CRISPR breakthrough turns meat-like fungus into a faster, cleaner, more efficient protein source

A team of scientists in China has used CRISPR to transform a naturally meat-like fungus into a far more efficient and environmentally friendly source of protein, offering a potential boost for the growing mycoprotein category. Published in Trends in Biotechnology, the study demonstrated that the engineered strain of Fusarium venenatum grew faster, required significantly fewer inputs, and produced dramatically lower greenhouse gas emissions than its unmodified counterpart.

Fusarium venenatum is already one of the most established microbial protein sources on the market, valued for its fibrous structure and mild, meat-adjacent flavor. But despite its strengths, the organism has presented two longstanding challenges: a thick cell wall that limits digestibility and a resource-intensive production process that requires substantial sugar and nutrients. The research team at Jiangnan University set out to address both.

Led by corresponding author Xiao Liu, the group used CRISPR to delete two genes – one linked to chitin synthase, which affects the cell wall, and another tied to pyruvate decarboxylase, which influences metabolic efficiency. Removing the chitin synthase gene reduced the thickness of the fungal cell wall, making more of the underlying protein accessible to the human digestive system. Removing the second gene altered metabolic pathways so that the organism could produce protein using fewer nutrients.

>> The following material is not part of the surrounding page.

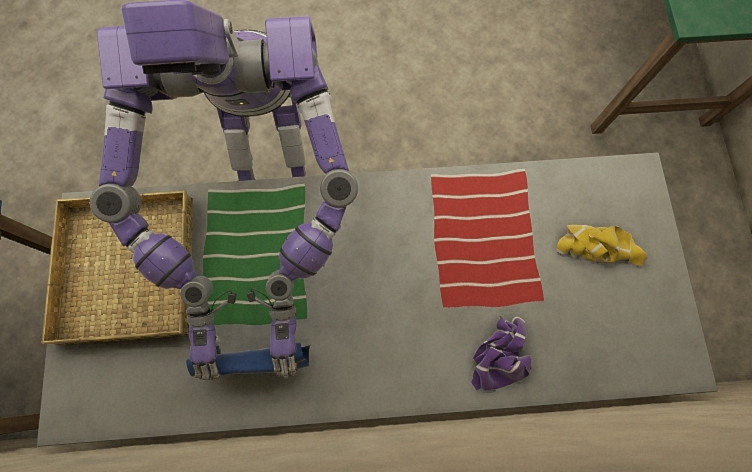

“There is a popular demand for better and more sustainable protein for food,” Liu said. “We successfully made a fungus not only more nutritious but also more environmentally friendly by tweaking its genes.”

The resulting strain, named FCPD, showed striking gains in performance. According to the study, it used 44% less sugar to generate the same amount of protein as the wild strain, and it did so 88% more quickly. The researchers noted that this level of efficiency could meaningfully reshape the economics of mycoprotein production, which traditionally depends on large fermentation tanks fed with sugar and ammonium sulfate.

The team also emphasized that the CRISPR modifications did not introduce any foreign DNA into the fungus, potentially easing regulatory pathways in markets that treat gene editing differently from genetic modification. Fusarium venenatum itself is already approved for consumption in several major regions, including the United Kingdom, China, and the USA.

After demonstrating performance improvements in the laboratory, the researchers evaluated the environmental impact of FCPD at an industrial scale. They modelled production in six countries with varying energy systems, from Finland’s largely renewable grid to China’s more fossil-fuel-dependent mix. Across every scenario, FCPD outperformed the baseline strain. Overall, the team found a reduction of up to 60% in greenhouse gas emissions across the full production life cycle.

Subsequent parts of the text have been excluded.